The temptation of finally doing some of the things with her that he'd stayed awake thinking about had helped make up his mind to aid her. Or at least sweetened the prospects quite a bit. Which meant a change of tactics was in order.

"So the governor told you to back off," Dan said.

Her head snapped up. "How did you know?"

"Your questions and body language, the combination of anger and worry in those beautiful, smoky gold eyes."
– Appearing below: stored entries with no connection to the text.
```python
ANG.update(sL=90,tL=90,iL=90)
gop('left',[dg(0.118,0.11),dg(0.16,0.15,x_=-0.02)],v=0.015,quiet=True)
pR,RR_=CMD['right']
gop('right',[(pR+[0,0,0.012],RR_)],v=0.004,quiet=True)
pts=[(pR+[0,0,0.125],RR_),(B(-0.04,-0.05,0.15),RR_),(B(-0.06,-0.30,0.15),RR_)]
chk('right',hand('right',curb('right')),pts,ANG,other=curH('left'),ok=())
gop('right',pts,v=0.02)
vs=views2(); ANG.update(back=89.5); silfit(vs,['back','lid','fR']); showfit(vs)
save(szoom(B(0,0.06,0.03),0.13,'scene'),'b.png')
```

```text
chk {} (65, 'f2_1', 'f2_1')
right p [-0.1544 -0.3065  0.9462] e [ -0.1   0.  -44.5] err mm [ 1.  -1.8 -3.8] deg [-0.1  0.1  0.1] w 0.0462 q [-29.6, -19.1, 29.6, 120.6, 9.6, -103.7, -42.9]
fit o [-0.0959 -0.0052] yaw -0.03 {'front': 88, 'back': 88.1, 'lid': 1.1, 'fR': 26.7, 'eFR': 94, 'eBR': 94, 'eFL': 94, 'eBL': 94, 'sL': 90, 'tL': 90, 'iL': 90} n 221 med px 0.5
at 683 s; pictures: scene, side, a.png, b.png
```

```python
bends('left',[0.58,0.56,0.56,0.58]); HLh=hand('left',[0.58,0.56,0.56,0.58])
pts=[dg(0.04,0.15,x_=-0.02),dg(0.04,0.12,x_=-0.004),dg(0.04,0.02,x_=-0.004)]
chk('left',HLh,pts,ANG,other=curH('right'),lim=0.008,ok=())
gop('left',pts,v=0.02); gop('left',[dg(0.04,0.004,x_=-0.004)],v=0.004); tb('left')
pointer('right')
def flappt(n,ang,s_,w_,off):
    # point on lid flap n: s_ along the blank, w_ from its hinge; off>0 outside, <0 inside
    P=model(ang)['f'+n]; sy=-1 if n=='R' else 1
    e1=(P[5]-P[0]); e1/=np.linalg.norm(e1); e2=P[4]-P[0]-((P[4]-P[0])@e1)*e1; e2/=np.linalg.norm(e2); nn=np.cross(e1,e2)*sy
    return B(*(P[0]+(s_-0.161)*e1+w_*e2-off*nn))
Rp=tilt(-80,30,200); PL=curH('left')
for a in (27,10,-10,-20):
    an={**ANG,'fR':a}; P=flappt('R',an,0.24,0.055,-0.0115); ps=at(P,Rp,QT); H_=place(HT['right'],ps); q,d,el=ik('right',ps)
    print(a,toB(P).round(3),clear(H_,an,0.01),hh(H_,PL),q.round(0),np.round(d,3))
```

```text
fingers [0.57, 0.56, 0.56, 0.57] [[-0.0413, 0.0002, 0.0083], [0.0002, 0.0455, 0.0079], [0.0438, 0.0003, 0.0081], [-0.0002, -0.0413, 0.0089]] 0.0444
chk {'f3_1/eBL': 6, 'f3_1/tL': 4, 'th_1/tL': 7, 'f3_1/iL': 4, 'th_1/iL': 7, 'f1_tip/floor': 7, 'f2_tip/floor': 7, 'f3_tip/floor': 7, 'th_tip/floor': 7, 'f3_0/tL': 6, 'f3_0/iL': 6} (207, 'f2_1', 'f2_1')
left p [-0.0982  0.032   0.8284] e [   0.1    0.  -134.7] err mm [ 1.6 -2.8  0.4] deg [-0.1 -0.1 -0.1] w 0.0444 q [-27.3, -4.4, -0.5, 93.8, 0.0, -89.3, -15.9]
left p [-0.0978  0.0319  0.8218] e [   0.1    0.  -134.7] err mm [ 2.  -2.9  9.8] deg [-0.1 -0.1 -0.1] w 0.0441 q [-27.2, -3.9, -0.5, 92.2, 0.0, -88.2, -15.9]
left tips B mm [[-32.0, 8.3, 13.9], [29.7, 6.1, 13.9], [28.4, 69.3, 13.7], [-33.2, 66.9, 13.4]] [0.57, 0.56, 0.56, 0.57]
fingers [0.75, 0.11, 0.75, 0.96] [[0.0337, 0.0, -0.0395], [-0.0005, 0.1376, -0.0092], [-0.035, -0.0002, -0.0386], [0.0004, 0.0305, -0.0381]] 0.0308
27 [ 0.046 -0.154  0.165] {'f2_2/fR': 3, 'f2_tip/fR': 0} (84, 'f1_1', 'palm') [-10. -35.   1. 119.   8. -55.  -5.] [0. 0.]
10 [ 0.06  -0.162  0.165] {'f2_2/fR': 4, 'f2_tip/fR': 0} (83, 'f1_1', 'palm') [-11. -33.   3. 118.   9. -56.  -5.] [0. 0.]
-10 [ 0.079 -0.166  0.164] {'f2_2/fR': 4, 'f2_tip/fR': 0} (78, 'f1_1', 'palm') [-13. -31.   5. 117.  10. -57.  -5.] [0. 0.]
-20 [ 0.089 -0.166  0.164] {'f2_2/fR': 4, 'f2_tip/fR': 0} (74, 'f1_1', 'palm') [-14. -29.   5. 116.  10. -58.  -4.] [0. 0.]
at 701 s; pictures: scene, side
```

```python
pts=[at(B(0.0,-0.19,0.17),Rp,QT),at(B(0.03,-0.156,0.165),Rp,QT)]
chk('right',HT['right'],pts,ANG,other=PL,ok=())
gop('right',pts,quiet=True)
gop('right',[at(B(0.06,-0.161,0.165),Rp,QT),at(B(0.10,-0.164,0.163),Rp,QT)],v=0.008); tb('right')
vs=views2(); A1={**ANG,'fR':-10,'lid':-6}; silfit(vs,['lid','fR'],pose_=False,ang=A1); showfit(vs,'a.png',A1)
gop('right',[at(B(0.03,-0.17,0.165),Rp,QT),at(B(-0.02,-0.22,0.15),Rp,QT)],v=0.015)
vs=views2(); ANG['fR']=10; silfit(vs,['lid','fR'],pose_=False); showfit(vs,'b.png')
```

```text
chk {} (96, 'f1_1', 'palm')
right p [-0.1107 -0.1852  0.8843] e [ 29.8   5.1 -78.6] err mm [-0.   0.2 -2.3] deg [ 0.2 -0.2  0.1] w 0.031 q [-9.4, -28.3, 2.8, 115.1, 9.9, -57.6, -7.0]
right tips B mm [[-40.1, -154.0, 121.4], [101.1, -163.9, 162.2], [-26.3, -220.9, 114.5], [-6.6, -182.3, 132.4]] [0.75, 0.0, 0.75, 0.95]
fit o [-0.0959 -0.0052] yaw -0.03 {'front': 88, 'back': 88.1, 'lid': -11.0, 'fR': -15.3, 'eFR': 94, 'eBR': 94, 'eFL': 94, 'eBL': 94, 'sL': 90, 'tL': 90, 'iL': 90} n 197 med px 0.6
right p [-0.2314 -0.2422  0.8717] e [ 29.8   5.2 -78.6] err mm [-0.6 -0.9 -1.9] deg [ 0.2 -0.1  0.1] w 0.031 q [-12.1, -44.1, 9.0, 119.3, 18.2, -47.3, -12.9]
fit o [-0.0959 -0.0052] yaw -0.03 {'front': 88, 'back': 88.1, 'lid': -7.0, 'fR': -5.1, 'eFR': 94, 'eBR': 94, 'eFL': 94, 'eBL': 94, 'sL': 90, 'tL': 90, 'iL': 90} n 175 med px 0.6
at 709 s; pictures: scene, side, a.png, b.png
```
Carly wondered if her chin hit the desk or if it just felt like it. The words and the caressing tone of his voice shocked her as much as it made her heart beat faster. "Now I know how the stories about alien body-stealing start."

Dan smiled.

The contrast between harsh black beard stubble and the beauty of his unexpected grin squeezed her heart. He was his mother's son, with a smile that could light up winter.

"God, don't do that," Carly said huskily. "I'll drool and embarrass myself."

"Don't do what?"

"Smile. You have to know you're gorgeous when you smile."

The corners of his mouth curved up. "Nobody ever mentioned it before now."

She shook her head sharply, like she was throwing off cold water. Red stained her cheeks. She fell as much as lowered herself onto a chair. "Right. Pardon me while I sit down and take both feet out of my mouth."

Dan came over, sat on his heels in front of her, and said, "Need any help?"

She laughed despite her embarrassment.

He touched her flushed cheek with a tenderness that made her breath fill her throat.

"It's okay," he said. "I don't mind knowing that I'm attractive to you. In fact, I like it."

"Oh, come on," she said, looking at his jade green eyes and the dark thickness of his hair. Her hands itched from wanting to feel that hair between her fingers. As for his mouth.. .no, don V go there. "You have to be used to women tripping you and beating you to the floor."